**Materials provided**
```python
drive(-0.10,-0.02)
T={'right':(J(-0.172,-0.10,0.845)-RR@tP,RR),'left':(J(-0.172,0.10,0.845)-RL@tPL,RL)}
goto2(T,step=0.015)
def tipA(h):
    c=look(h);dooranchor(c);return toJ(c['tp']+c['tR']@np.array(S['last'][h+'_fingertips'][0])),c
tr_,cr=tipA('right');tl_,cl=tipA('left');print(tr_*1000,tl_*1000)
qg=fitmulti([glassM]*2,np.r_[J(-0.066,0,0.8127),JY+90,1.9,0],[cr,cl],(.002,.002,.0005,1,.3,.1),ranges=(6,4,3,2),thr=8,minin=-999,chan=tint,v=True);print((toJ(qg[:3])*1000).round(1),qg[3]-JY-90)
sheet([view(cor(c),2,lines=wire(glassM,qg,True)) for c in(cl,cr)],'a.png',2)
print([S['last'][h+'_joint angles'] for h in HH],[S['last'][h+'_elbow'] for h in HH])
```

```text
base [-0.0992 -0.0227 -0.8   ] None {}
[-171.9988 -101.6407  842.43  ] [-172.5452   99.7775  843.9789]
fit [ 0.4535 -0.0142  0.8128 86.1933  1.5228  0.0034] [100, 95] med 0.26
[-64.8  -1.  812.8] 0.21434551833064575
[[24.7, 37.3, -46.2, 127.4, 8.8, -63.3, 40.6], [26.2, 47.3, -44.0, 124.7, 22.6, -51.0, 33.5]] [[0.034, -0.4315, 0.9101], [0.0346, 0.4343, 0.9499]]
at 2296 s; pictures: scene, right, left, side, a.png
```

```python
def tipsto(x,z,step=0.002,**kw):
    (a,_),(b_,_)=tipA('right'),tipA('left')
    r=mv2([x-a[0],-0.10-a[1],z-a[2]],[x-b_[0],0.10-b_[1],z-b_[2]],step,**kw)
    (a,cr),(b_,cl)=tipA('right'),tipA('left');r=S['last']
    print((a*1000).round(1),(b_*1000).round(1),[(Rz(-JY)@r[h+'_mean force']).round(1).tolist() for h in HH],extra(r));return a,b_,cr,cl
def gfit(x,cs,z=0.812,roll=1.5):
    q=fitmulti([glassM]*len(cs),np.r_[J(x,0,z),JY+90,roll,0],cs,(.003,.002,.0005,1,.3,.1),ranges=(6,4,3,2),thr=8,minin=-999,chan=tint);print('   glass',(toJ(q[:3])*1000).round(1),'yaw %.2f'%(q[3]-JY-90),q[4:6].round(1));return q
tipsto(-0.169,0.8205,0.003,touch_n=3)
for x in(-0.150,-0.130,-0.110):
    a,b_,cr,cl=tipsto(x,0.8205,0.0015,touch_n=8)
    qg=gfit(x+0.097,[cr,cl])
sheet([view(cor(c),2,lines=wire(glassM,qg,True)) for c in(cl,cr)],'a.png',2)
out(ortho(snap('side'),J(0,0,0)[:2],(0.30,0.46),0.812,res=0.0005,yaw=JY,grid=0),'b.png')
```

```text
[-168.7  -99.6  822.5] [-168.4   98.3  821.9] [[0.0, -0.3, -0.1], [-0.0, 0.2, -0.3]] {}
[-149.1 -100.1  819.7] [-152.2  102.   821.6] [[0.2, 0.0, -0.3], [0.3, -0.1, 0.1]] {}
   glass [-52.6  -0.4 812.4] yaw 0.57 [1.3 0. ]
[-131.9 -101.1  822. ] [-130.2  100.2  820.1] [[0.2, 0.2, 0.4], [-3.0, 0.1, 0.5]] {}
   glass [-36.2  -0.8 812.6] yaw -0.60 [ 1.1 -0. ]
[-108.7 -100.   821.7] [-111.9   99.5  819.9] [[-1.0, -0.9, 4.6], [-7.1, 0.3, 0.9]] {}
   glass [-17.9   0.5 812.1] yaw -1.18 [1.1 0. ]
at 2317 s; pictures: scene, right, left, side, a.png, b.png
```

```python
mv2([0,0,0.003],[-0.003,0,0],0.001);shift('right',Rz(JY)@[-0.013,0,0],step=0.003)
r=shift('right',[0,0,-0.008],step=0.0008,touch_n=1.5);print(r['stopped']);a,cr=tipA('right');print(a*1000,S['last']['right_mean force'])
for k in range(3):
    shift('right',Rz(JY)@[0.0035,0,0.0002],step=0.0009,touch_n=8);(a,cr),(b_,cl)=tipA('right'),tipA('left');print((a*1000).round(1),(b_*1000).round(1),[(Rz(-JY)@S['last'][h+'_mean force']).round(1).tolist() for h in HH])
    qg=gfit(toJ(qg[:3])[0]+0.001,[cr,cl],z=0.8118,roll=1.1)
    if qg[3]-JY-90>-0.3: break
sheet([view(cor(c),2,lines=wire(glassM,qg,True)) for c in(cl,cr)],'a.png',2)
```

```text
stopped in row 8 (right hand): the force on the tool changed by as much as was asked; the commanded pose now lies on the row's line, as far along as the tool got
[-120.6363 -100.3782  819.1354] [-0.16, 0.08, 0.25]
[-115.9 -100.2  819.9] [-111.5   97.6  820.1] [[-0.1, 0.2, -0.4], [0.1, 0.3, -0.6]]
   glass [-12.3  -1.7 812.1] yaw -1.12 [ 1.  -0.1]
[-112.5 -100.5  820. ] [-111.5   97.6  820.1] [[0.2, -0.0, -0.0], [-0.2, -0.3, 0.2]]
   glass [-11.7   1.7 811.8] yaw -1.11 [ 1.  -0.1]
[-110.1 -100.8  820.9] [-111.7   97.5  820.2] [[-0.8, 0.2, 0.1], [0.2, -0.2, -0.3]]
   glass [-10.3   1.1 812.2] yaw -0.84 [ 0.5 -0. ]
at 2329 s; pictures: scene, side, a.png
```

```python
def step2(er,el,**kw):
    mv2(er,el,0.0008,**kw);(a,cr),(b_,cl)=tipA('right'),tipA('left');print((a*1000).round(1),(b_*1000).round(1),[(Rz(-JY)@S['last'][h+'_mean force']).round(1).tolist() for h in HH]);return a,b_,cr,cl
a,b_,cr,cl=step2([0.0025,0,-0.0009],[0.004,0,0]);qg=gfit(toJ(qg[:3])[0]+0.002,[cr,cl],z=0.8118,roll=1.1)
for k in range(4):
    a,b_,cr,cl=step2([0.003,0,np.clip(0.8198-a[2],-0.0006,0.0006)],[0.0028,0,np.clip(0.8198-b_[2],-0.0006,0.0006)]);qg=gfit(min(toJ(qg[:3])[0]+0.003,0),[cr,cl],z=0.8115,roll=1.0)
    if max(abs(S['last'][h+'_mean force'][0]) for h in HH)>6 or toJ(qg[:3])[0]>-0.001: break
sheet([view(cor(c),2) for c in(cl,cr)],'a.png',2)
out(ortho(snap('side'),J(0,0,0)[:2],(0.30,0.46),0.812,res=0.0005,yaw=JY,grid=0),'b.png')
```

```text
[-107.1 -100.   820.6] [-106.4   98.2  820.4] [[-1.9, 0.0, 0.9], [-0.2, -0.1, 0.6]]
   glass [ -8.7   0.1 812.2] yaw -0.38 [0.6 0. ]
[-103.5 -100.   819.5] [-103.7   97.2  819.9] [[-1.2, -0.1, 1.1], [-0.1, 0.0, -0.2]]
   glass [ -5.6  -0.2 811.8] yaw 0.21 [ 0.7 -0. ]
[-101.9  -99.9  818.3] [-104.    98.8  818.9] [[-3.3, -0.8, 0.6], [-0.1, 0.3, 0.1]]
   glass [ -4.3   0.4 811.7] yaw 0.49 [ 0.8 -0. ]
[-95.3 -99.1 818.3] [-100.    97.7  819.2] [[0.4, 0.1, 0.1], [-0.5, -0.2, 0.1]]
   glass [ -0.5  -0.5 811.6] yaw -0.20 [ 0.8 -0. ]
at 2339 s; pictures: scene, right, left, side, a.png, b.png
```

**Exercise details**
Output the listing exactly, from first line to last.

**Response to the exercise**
```python
drive(-0.10,-0.02)
T={'right':(J(-0.172,-0.10,0.845)-RR@tP,RR),'left':(J(-0.172,0.10,0.845)-RL@tPL,RL)}
goto2(T,step=0.015)
def tipA(h):
    c=look(h);dooranchor(c);return toJ(c['tp']+c['tR']@np.array(S['last'][h+'_fingertips'][0])),c
tr_,cr=tipA('right');tl_,cl=tipA('left');print(tr_*1000,tl_*1000)
qg=fitmulti([glassM]*2,np.r_[J(-0.066,0,0.8127),JY+90,1.9,0],[cr,cl],(.002,.002,.0005,1,.3,.1),ranges=(6,4,3,2),thr=8,minin=-999,chan=tint,v=True);print((toJ(qg[:3])*1000).round(1),qg[3]-JY-90)
sheet([view(cor(c),2,lines=wire(glassM,qg,True)) for c in(cl,cr)],'a.png',2)
print([S['last'][h+'_joint angles'] for h in HH],[S['last'][h+'_elbow'] for h in HH])
```

```text
base [-0.0992 -0.0227 -0.8   ] None {}
[-171.9988 -101.6407  842.43  ] [-172.5452   99.7775  843.9789]
fit [ 0.4535 -0.0142  0.8128 86.1933  1.5228  0.0034] [100, 95] med 0.26
[-64.8  -1.  812.8] 0.21434551833064575
[[24.7, 37.3, -46.2, 127.4, 8.8, -63.3, 40.6], [26.2, 47.3, -44.0, 124.7, 22.6, -51.0, 33.5]] [[0.034, -0.4315, 0.9101], [0.0346, 0.4343, 0.9499]]
at 2296 s; pictures: scene, right, left, side, a.png
```

```python
def tipsto(x,z,step=0.002,**kw):
    (a,_),(b_,_)=tipA('right'),tipA('left')
    r=mv2([x-a[0],-0.10-a[1],z-a[2]],[x-b_[0],0.10-b_[1],z-b_[2]],step,**kw)
    (a,cr),(b_,cl)=tipA('right'),tipA('left');r=S['last']
    print((a*1000).round(1),(b_*1000).round(1),[(Rz(-JY)@r[h+'_mean force']).round(1).tolist() for h in HH],extra(r));return a,b_,cr,cl
def gfit(x,cs,z=0.812,roll=1.5):
    q=fitmulti([glassM]*len(cs),np.r_[J(x,0,z),JY+90,roll,0],cs,(.003,.002,.0005,1,.3,.1),ranges=(6,4,3,2),thr=8,minin=-999,chan=tint);print('   glass',(toJ(q[:3])*1000).round(1),'yaw %.2f'%(q[3]-JY-90),q[4:6].round(1));return q
tipsto(-0.169,0.8205,0.003,touch_n=3)
for x in(-0.150,-0.130,-0.110):
    a,b_,cr,cl=tipsto(x,0.8205,0.0015,touch_n=8)
    qg=gfit(x+0.097,[cr,cl])
sheet([view(cor(c),2,lines=wire(glassM,qg,True)) for c in(cl,cr)],'a.png',2)
out(ortho(snap('side'),J(0,0,0)[:2],(0.30,0.46),0.812,res=0.0005,yaw=JY,grid=0),'b.png')
```

```text
[-168.7  -99.6  822.5] [-168.4   98.3  821.9] [[0.0, -0.3, -0.1], [-0.0, 0.2, -0.3]] {}
[-149.1 -100.1  819.7] [-152.2  102.   821.6] [[0.2, 0.0, -0.3], [0.3, -0.1, 0.1]] {}
   glass [-52.6  -0.4 812.4] yaw 0.57 [1.3 0. ]
[-131.9 -101.1  822. ] [-130.2  100.2  820.1] [[0.2, 0.2, 0.4], [-3.0, 0.1, 0.5]] {}
   glass [-36.2  -0.8 812.6] yaw -0.60 [ 1.1 -0. ]
[-108.7 -100.   821.7] [-111.9   99.5  819.9] [[-1.0, -0.9, 4.6], [-7.1, 0.3, 0.9]] {}
   glass [-17.9   0.5 812.1] yaw -1.18 [1.1 0. ]
at 2317 s; pictures: scene, right, left, side, a.png, b.png
```

```python
mv2([0,0,0.003],[-0.003,0,0],0.001);shift('right',Rz(JY)@[-0.013,0,0],step=0.003)
r=shift('right',[0,0,-0.008],step=0.0008,touch_n=1.5);print(r['stopped']);a,cr=tipA('right');print(a*1000,S['last']['right_mean force'])
for k in range(3):
    shift('right',Rz(JY)@[0.0035,0,0.0002],step=0.0009,touch_n=8);(a,cr),(b_,cl)=tipA('right'),tipA('left');print((a*1000).round(1),(b_*1000).round(1),[(Rz(-JY)@S['last'][h+'_mean force']).round(1).tolist() for h in HH])
    qg=gfit(toJ(qg[:3])[0]+0.001,[cr,cl],z=0.8118,roll=1.1)
    if qg[3]-JY-90>-0.3: break
sheet([view(cor(c),2,lines=wire(glassM,qg,True)) for c in(cl,cr)],'a.png',2)
```

```text
stopped in row 8 (right hand): the force on the tool changed by as much as was asked; the commanded pose now lies on the row's line, as far along as the tool got
[-120.6363 -100.3782  819.1354] [-0.16, 0.08, 0.25]
[-115.9 -100.2  819.9] [-111.5   97.6  820.1] [[-0.1, 0.2, -0.4], [0.1, 0.3, -0.6]]
   glass [-12.3  -1.7 812.1] yaw -1.12 [ 1.  -0.1]
[-112.5 -100.5  820. ] [-111.5   97.6  820.1] [[0.2, -0.0, -0.0], [-0.2, -0.3, 0.2]]
   glass [-11.7   1.7 811.8] yaw -1.11 [ 1.  -0.1]
[-110.1 -100.8  820.9] [-111.7   97.5  820.2] [[-0.8, 0.2, 0.1], [0.2, -0.2, -0.3]]
   glass [-10.3   1.1 812.2] yaw -0.84 [ 0.5 -0. ]
at 2329 s; pictures: scene, side, a.png
```

```python
def step2(er,el,**kw):
    mv2(er,el,0.0008,**kw);(a,cr),(b_,cl)=tipA('right'),tipA('left');print((a*1000).round(1),(b_*1000).round(1),[(Rz(-JY)@S['last'][h+'_mean force']).round(1).tolist() for h in HH]);return a,b_,cr,cl
a,b_,cr,cl=step2([0.0025,0,-0.0009],[0.004,0,0]);qg=gfit(toJ(qg[:3])[0]+0.002,[cr,cl],z=0.8118,roll=1.1)
for k in range(4):
    a,b_,cr,cl=step2([0.003,0,np.clip(0.8198-a[2],-0.0006,0.0006)],[0.0028,0,np.clip(0.8198-b_[2],-0.0006,0.0006)]);qg=gfit(min(toJ(qg[:3])[0]+0.003,0),[cr,cl],z=0.8115,roll=1.0)
    if max(abs(S['last'][h+'_mean force'][0]) for h in HH)>6 or toJ(qg[:3])[0]>-0.001: break
sheet([view(cor(c),2) for c in(cl,cr)],'a.png',2)
out(ortho(snap('side'),J(0,0,0)[:2],(0.30,0.46),0.812,res=0.0005,yaw=JY,grid=0),'b.png')
```

```text
[-107.1 -100.   820.6] [-106.4   98.2  820.4] [[-1.9, 0.0, 0.9], [-0.2, -0.1, 0.6]]
   glass [ -8.7   0.1 812.2] yaw -0.38 [0.6 0. ]
[-103.5 -100.   819.5] [-103.7   97.2  819.9] [[-1.2, -0.1, 1.1], [-0.1, 0.0, -0.2]]
   glass [ -5.6  -0.2 811.8] yaw 0.21 [ 0.7 -0. ]
[-101.9  -99.9  818.3] [-104.    98.8  818.9] [[-3.3, -0.8, 0.6], [-0.1, 0.3, 0.1]]
   glass [ -4.3   0.4 811.7] yaw 0.49 [ 0.8 -0. ]
[-95.3 -99.1 818.3] [-100.    97.7  819.2] [[0.4, 0.1, 0.1], [-0.5, -0.2, 0.1]]
   glass [ -0.5  -0.5 811.6] yaw -0.20 [ 0.8 -0. ]
at 2339 s; pictures: scene, right, left, side, a.png, b.png
```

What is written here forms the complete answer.